I think once you start imagining things to do with who might have taken your belonging there is a bit of maybe-disguised anger there. It is funny how we extend ourselves by my-making, that loss of a possession is considered damage to the self, how we get angry about this and carry that anger with us.
It’s very human story @person, if it didn’t happen to us anymore we would have lost a bit of ordinariness.
Today I went for a much needed walk on our local common.
Suddenly I was sniffed by Allah.
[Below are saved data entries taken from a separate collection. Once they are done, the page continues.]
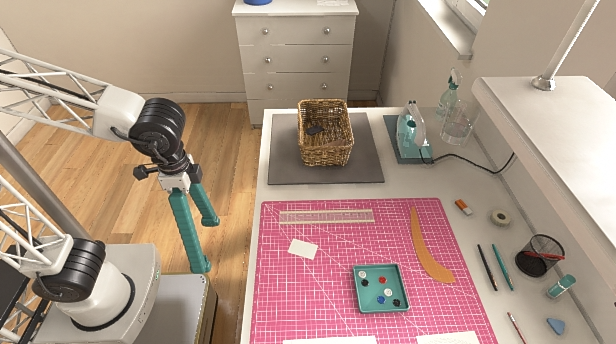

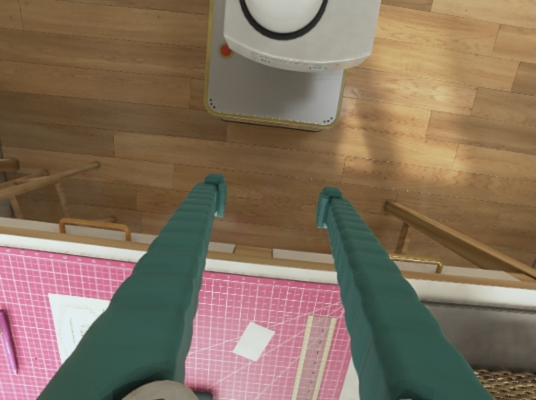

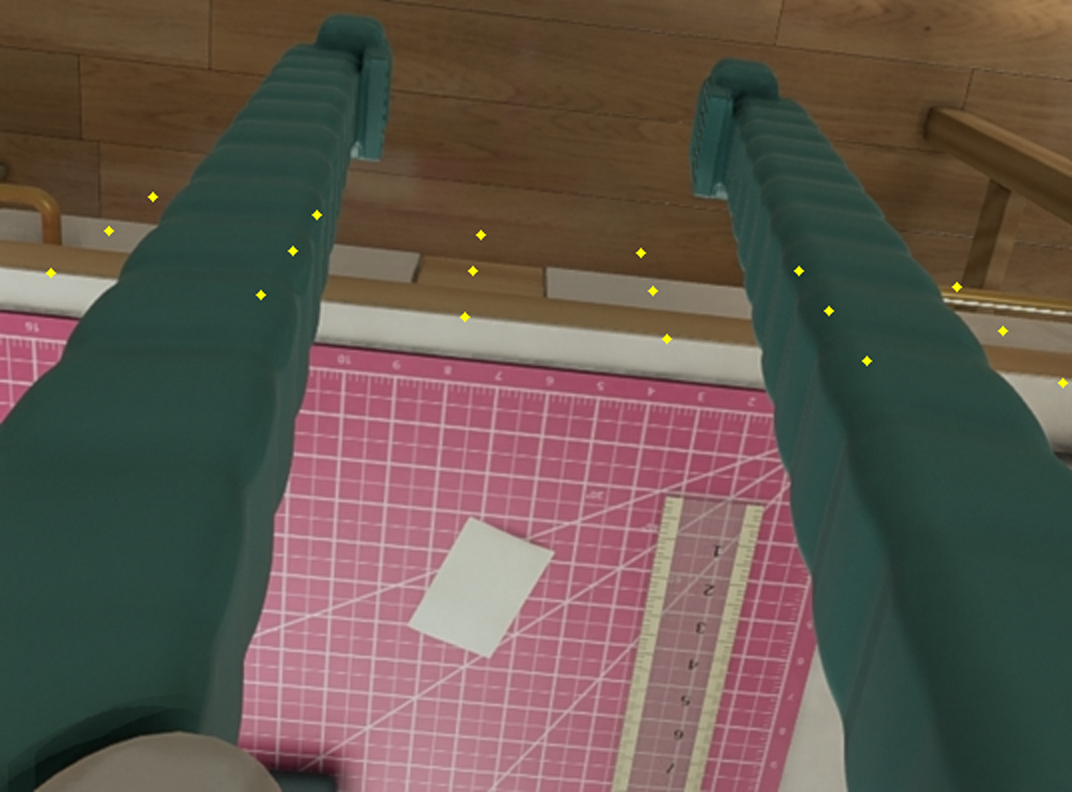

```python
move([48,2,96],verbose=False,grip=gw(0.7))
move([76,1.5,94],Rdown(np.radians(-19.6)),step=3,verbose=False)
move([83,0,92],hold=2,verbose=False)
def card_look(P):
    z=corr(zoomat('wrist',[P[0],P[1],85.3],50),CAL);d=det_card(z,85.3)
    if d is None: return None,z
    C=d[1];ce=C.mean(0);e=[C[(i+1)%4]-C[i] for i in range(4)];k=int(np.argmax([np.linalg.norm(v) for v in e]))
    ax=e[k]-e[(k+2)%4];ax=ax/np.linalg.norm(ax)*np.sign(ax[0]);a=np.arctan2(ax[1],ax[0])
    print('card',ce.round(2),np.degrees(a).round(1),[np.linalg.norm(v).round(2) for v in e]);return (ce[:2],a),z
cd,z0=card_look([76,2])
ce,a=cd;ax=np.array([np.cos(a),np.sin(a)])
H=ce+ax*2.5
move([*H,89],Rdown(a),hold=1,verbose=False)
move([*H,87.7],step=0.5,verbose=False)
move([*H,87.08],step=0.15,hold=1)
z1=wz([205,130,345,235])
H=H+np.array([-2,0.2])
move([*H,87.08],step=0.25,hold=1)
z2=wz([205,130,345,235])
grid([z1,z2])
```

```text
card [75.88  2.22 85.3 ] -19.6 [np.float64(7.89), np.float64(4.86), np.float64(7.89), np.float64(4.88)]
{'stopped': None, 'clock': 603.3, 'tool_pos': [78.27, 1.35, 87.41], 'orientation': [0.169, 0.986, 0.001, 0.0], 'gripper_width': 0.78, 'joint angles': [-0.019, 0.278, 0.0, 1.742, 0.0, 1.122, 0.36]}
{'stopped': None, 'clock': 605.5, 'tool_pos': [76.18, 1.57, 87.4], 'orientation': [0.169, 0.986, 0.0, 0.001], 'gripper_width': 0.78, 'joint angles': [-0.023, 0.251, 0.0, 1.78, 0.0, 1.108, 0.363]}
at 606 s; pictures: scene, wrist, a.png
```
I knew it was Allah because I could hear a voice shouting 'Come here Allah'. Well as you might imagine, when Allah the dog comes sniffing, probably best to mind your own business. Did not want to be A Karen.
Later realised the dog was called 'Ella'. Perhaps.
I've had various similar things with psychotic episodes specifically with delusions. One I remember more clearly a long time ago when I was a young student my delusion was that there were 3 or more types of people and some of them were trying to convert me to their "team". Very similar to 3 different religions but it was more a hidden world that was exposed rather than public familiar religions.
So I was parking my car in a busy student lot and I thought the parking tickets I was receiving were because of these 3 groups trying to mess with me. I didn't have a parking sticker/pass but nonetheless was completely convinced.
After I was getting better from that "episode" I told my psychiatrist about what happened with the parking and he wrote me a letter to take to the student whatever business office and I got out of paying the parking tickets thankfully!
But I've had other things like that having suspicions of things even friends and family that are hard to understand after I am again in remission.
A Buddhist monk was traveling home on a narrow county path one evening. It was becoming dark quite quickly. Suddenly the monk spied something in his path ahead. Unable to make it out, he proceeded with caution. The thing was long, thin, slightly coiled. "Snake!", thought the monk and stopped dead in his tracks. Yet, this was his only path to get home before it was completely dark. The monk experienced a moment of fear and panic, "I must get home soon, before dark! But, the snake is perhaps poisonous. I’m stuck!" he bemoaned to himself. Having some fire making tools, the monk quickly fashioned a crude torch and proceeded carefully forward. Just as suddenly ‘snake’ became ‘rope’. Some previous traveler had obviously dropped a portion of rope on the trail. And, the monk could have easily passed by it without fear. With this realization, how quickly fear became humor, panic to peace and how he had deceived himself with illusion, the monk experienced a sense of enlightenment.
http://www.1netcentral.com/articles/the-snake-rope-essential-buddhist-teaching/
@Jeffrey describes how the rope can become a naga, a dragon.
It is important to see ourselves in these examples that @person illustrated so well. We might say it like so. There is the Super-Buddha
https://www.burmese-art.com/blog/samantabhadra-bodhisattva
and then us
we are the defiled and our best ally. Most of us are pseudo-buddha-badass. We need to be real Buddha Badass.
So for example I experienced fear today. Woke up with it. A 'real' experience that I calm-away-expose. It has a cause (dehydration) and it has a solution - the body gets the solution only when it calms its disproportionate arising.
One of my favourite visualisation methods is tantra demon feeding:
https://www.lionsroar.com/how-to-practice-feeding-your-demons/
I tries to imagine the best. I really do. Increasingly reality follows the mind form. Incredibly the world is a magic Empty that we fill with piss or ambrosia. Most of us are of course of a mixed mind.
Increase Love Inn
It is a difficult thing to let go of your negativities and learn to have more ambrosia in your life. Often ambrosia and the other stuff are intertwined, and you find that when one ceases the other ceases too. Instead, peace comes and overtakes all.